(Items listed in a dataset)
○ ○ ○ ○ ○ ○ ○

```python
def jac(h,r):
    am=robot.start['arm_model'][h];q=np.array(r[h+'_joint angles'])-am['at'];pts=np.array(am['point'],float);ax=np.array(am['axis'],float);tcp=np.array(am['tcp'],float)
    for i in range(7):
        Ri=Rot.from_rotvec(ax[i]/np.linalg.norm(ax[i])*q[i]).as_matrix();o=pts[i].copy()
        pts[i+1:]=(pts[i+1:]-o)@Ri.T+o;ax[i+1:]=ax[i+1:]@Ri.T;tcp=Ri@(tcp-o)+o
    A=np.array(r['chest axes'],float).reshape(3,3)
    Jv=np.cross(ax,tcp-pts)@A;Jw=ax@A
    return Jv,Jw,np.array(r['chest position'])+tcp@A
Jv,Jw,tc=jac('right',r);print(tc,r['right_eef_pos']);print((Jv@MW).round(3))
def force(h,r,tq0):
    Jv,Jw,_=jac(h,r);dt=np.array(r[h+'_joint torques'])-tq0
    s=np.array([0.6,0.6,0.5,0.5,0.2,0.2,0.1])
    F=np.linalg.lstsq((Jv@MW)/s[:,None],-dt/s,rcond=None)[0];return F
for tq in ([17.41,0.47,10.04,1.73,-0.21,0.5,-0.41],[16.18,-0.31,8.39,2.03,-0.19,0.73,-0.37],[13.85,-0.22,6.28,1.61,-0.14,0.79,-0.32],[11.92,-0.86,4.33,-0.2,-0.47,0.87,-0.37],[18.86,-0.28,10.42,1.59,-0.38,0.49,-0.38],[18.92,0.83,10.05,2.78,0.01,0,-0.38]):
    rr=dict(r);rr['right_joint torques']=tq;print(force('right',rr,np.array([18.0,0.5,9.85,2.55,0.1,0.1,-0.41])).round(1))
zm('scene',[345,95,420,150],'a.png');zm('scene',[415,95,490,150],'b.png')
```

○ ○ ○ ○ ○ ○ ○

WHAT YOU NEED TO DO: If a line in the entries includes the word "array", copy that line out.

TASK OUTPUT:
    am=robot.start['arm_model'][h];q=np.array(r[h+'_joint angles'])-am['at'];pts=np.array(am['point'],float);ax=np.array(am['axis'],float);tcp=np.array(am['tcp'],float)
    A=np.array(r['chest axes'],float).reshape(3,3)
    return Jv,Jw,np.array(r['chest position'])+tcp@A
    Jv,Jw,_=jac(h,r);dt=np.array(r[h+'_joint torques'])-tq0
    s=np.array([0.6,0.6,0.5,0.5,0.2,0.2,0.1])
    rr=dict(r);rr['right_joint torques']=tq;print(force('right',rr,np.array([18.0,0.5,9.85,2.55,0.1,0.1,-0.41])).round(1))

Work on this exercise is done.